Abstract

Circulation in the Gulf of Mexico (GOM) is dominated by mesoscale features that include the Loop Current (LC), Loop Current Rings (LCRs), and smaller frontal eddies. During May–June 2010, while oil was still flowing from the Macondo well following the Deepwater Horizon (DWH) platform explosion on April 20, 2010, drifter trajectories, satellite observations, and numerical simulations indicated a potential for direct connectivity between the northern Gulf and the Florida Straits via the LC system. This pathway could have potentially entrained particles, including northern GOM contaminants related to the oil spill, carrying them directly towards the coastal ecosystems of south Florida and northern Cuba. To assess this connectivity, and to evaluate the potential oil impacts on economically important GOM fisheries, an interdisciplinary shipboard survey was conducted in the eastern Gulf during July 2010. Analysis of the resulting hydrographic data confirmed that: (1) by July 2010 a large LCR had become separated from the main LC by a cyclonic eddy resulting in the loss of a direct transport mechanism from the northern GOM to the Florida Straits, leaving only indirect pathways available to potential contaminants; and (2) with the exception of four hydrographic stations occupied within 84km of the wellhead, no evidence of oil was found during the survey on the surface or within the water column.

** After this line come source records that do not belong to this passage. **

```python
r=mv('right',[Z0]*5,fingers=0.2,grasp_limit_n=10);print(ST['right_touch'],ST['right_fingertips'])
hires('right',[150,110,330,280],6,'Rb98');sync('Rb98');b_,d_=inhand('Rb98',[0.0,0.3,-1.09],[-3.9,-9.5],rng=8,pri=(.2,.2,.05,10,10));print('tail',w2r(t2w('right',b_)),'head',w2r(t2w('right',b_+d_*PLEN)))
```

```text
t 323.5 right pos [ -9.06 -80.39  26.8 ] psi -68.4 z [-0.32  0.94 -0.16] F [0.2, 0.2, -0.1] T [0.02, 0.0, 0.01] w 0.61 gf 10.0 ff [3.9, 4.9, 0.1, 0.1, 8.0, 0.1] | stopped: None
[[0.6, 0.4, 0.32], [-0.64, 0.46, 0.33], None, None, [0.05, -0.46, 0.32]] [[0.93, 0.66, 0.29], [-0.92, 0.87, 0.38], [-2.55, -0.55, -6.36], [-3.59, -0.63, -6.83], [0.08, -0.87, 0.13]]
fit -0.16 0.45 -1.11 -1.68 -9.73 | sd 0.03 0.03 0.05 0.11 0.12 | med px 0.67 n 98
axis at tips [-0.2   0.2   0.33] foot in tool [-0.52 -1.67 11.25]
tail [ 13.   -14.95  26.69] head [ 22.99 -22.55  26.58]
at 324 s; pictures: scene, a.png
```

These results corroborated analysis of satellite altimetry observations of the GOM surface circulation and verified official surface oil coverage forecasts where they intersected with the survey track. This cruise sampled the LC, LCR, and frontal eddies to a depth of 2000m, with the results suggesting that any oil entrained by circulation features in prior months had either been weathered, consumed by bacteria, dispersed to undetectable levels, or was only present in unsurveyed areas. The assembled subsurface measurements represent one of only a few data sets collected across the dominant GOM mesoscale circulation features at a time when there was great concern about the potential long-range spreading of DWH related contaminants. Direct observations such as these are critical for the assessment of particle trajectory and circulation models utilized during the spill, and for the improvement of future numerical forecast products.